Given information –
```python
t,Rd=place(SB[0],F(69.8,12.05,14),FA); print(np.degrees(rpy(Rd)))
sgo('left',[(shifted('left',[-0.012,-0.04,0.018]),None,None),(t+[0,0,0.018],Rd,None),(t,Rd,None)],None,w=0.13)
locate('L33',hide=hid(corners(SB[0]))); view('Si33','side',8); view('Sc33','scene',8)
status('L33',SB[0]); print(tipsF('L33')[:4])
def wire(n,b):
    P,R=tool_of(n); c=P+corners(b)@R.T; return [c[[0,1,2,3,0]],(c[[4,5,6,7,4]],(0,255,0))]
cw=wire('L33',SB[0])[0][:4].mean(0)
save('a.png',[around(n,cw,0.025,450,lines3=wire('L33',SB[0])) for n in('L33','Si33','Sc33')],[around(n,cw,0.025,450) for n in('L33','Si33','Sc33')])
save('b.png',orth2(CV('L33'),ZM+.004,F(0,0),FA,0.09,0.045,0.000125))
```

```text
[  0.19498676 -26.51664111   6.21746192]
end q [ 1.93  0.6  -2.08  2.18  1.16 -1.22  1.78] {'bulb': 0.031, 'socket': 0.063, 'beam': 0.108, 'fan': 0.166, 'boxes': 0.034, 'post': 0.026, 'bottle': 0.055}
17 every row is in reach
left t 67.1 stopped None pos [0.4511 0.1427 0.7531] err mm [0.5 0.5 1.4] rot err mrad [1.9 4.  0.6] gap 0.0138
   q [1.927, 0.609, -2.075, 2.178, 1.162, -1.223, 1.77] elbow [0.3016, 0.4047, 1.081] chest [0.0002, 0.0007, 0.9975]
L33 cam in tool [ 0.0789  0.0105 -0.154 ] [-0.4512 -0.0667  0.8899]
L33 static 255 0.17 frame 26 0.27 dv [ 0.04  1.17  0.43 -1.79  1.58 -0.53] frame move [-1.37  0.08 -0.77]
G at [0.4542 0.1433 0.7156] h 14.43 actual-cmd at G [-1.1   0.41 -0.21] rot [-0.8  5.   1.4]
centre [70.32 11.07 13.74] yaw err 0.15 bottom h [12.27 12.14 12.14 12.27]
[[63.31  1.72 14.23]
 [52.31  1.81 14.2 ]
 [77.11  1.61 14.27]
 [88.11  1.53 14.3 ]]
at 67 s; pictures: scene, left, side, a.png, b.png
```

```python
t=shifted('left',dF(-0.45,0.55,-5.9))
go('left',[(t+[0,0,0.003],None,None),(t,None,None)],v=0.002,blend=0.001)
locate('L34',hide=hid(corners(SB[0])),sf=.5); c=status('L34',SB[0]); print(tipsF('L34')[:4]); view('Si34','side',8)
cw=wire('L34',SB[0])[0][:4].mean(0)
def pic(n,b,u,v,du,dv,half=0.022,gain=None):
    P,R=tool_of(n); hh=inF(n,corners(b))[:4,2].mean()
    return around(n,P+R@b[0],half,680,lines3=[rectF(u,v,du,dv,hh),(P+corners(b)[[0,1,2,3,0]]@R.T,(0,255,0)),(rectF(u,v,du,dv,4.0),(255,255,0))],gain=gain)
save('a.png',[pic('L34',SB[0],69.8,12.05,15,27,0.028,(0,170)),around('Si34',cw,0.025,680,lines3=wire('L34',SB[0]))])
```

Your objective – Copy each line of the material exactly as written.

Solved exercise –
```python
t,Rd=place(SB[0],F(69.8,12.05,14),FA); print(np.degrees(rpy(Rd)))
sgo('left',[(shifted('left',[-0.012,-0.04,0.018]),None,None),(t+[0,0,0.018],Rd,None),(t,Rd,None)],None,w=0.13)
locate('L33',hide=hid(corners(SB[0]))); view('Si33','side',8); view('Sc33','scene',8)
status('L33',SB[0]); print(tipsF('L33')[:4])
def wire(n,b):
    P,R=tool_of(n); c=P+corners(b)@R.T; return [c[[0,1,2,3,0]],(c[[4,5,6,7,4]],(0,255,0))]
cw=wire('L33',SB[0])[0][:4].mean(0)
save('a.png',[around(n,cw,0.025,450,lines3=wire('L33',SB[0])) for n in('L33','Si33','Sc33')],[around(n,cw,0.025,450) for n in('L33','Si33','Sc33')])
save('b.png',orth2(CV('L33'),ZM+.004,F(0,0),FA,0.09,0.045,0.000125))
```

```text
[  0.19498676 -26.51664111   6.21746192]
end q [ 1.93  0.6  -2.08  2.18  1.16 -1.22  1.78] {'bulb': 0.031, 'socket': 0.063, 'beam': 0.108, 'fan': 0.166, 'boxes': 0.034, 'post': 0.026, 'bottle': 0.055}
17 every row is in reach
left t 67.1 stopped None pos [0.4511 0.1427 0.7531] err mm [0.5 0.5 1.4] rot err mrad [1.9 4.  0.6] gap 0.0138
   q [1.927, 0.609, -2.075, 2.178, 1.162, -1.223, 1.77] elbow [0.3016, 0.4047, 1.081] chest [0.0002, 0.0007, 0.9975]
L33 cam in tool [ 0.0789  0.0105 -0.154 ] [-0.4512 -0.0667  0.8899]
L33 static 255 0.17 frame 26 0.27 dv [ 0.04  1.17  0.43 -1.79  1.58 -0.53] frame move [-1.37  0.08 -0.77]
G at [0.4542 0.1433 0.7156] h 14.43 actual-cmd at G [-1.1   0.41 -0.21] rot [-0.8  5.   1.4]
centre [70.32 11.07 13.74] yaw err 0.15 bottom h [12.27 12.14 12.14 12.27]
[[63.31  1.72 14.23]
 [52.31  1.81 14.2 ]
 [77.11  1.61 14.27]
 [88.11  1.53 14.3 ]]
at 67 s; pictures: scene, left, side, a.png, b.png
```

```python
t=shifted('left',dF(-0.45,0.55,-5.9))
go('left',[(t+[0,0,0.003],None,None),(t,None,None)],v=0.002,blend=0.001)
locate('L34',hide=hid(corners(SB[0])),sf=.5); c=status('L34',SB[0]); print(tipsF('L34')[:4]); view('Si34','side',8)
cw=wire('L34',SB[0])[0][:4].mean(0)
def pic(n,b,u,v,du,dv,half=0.022,gain=None):
    P,R=tool_of(n); hh=inF(n,corners(b))[:4,2].mean()
    return around(n,P+R@b[0],half,680,lines3=[rectF(u,v,du,dv,hh),(P+corners(b)[[0,1,2,3,0]]@R.T,(0,255,0)),(rectF(u,v,du,dv,4.0),(255,255,0))],gain=gain)
save('a.png',[pic('L34',SB[0],69.8,12.05,15,27,0.028,(0,170)),around('Si34',cw,0.025,680,lines3=wire('L34',SB[0]))])
```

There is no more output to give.